Traditional retirement accounts, like 401(k)s and IRAs, are most people's first choice for retirement savings. But if you're eligible for a health savings account (HSA), this is also a great place to stash your savings.

HSAs are primarily intended to hold medical savings, but they can also serve as retirement accounts, thanks to their triple tax advantage. Money you put into an HSA reduces your taxable income for the year, and it grows tax-free. You can also make tax-free medical withdrawals at any age.

These accounts allow nonmedical withdrawals as well, though you pay a 20% penalty on these if you're under 65. And you'll also pay taxes on these, no matter your age. But if you wait until you're old enough to avoid the penalty, it functions more or less like a traditional IRA -- with the bonus of tax-free medical withdrawals.

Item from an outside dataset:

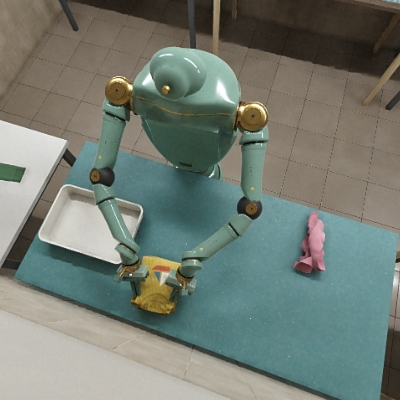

It's not an option for everyone

Before you get too excited, you should know that not everyone can open an HSA. They're only available to those with qualifying health insurance plans. That's one with a deductible of at least $1,500 for an individual plan or at least $3,000 for a family plan in 2023. If you don't have one of these, you may have to explore other options, like a taxable brokerage account, to house some of your retirement savings.

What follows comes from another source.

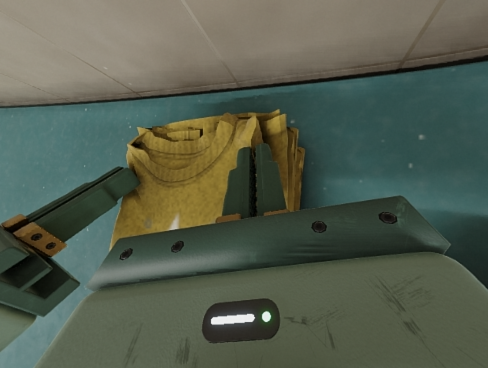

Check your health insurance plan to verify what its deductible is if you're not sure whether you qualify. And keep in mind that the qualification requirements change over time. In 2024, only those with individual health insurance plans that have a deductible of $1,600 or more or family plans with a deductible of $3,200 or more may contribute to an HSA.

How to get started

If you think an HSA is the right choice for you, your first step is to open an account. Many banks offer these accounts, but you want to look for a company that enables you to invest your HSA funds so they'll grow like the funds in your retirement account. A lot of well-known brokers offer these.

Opening the account is similar to opening any other financial account. You'll need to provide some personal information, including your name, contact information, and Social Security number. You may also need an initial deposit to open the account.

Once it's set up, you can contribute funds on a schedule or as you have them available. You're allowed to set aside up to $3,850 in 2023 if you have a qualifying individual health insurance plan or $7,750 if you have a qualifying family plan. These limits will rise to $4,150 and $8,300, respectively, in 2024. And in both years, adults 55 and older may add an extra $1,000 to their annual contribution limit.

Don't forget to choose your investments as well. Your options will vary, depending on what your account provider offers. Some may have tools to help you select your investments if you're not sure what to choose yourself.

Finally, though you're free to withdraw the money for medical costs at any time, it's best to avoid this if you hope to use the money for retirement savings. Otherwise, you could set yourself back. And be sure to review your eligibility, contribution limits, and investment options every year to make sure you avoid penalties and get the most out of your account.